KUALA LUMPUR: When the superyacht Equanimity was seized in Indonesian waters in 2018, many saw it as a glimmer of hope in the stormy sea of the 1MDB corruption scandal.
Once the property of fugitive businessman Low Taek Jho, or Jho Low, the yacht was one of the earliest recoveries made by the government in its effort to recoup assets bought with misappropriated funds.
Lawyer Sitpah Selvaratnam, who helmed the judicial sale of the vessel, recalled in an FMT interview how the “one of a kind” case was finally resolved and the patriotism she and her team felt as they embarked on one of the trickiest maritime cases in the nation’s history.
Sitpah, who was appointed by then attorney-general Tommy Thomas to oversee the case, said it was encouraging to see how fellow Malaysians took interest in the case.

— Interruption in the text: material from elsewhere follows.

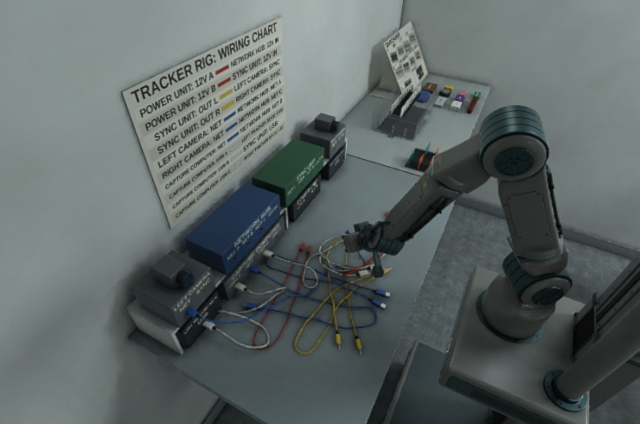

“The whole country was behind us. Even the pakcik who drove me to the ship when it was stationed in Langkawi had a big smile on his face the whole ride there. He felt like he was part of a rescue mission.”
It was however far from smooth sailing for her team of six, who had to deal with media and public scrutiny, doubtful buyers, and the threat that Low would resurface.
The Equanimity was independently valued at US$130 million. Sitpah said drumming up interest in such a big ticket item proved difficult as there were only so many people in the world with that kind of money to spend. Moreover, the second-hand market had seen just 20 other sales cross the US$100 million mark.
“We were basically asking billionaires to fall into a public tender exercise. It was like inviting royalty to queue up for dinner.”
Making matters worse was that two other judicial yacht sales, for the Indian Empress and the Natita, had been completed at much lower prices, around US$42 million and US$27.5 million, respectively.
“So the impression people got was that US$130 million for a judicial sale was exorbitant. People had an expectation that they could get the Equanimity dirt cheap.”
It was eventually sold to Genting Malaysia Bhd in 2019 for US$126 million. Sitpah said it was one of just a handful of offers above US$100 million.
“I think the next closest was around US$115 million. If I remember correctly, it was from a Middle Eastern buyer.”
On the opposite end of the spectrum were “insulting bids” in the sub-US$50 million range, which she chalked up to people trying their luck.
Sitpah said another complication was the elephant in the room, Low.
“Even though he never did, every step of the way we had to prepare as if he could crop up at any moment. He might claim that he used his money or that the money was not stolen or that the boat was not a gift but obtained for value. So we always had to be ready to address those questions.”
She said this also concerned buyers, who worried about whether Low would pop up after they had bought the boat to stake a claim to it and whether they would get a clean title.
“They played up all the ambiguity and notoriety to depress the price. But we were clear. We weren’t moving much from US$130 million.”
She remembers the camaraderie felt by her and her five colleagues, who travelled around the world in their attempts to make the sale.
“It was a big undertaking for us, one that was driven by unity and happiness. We were doing it for the new Malaysia and something bigger than ourselves,” she said.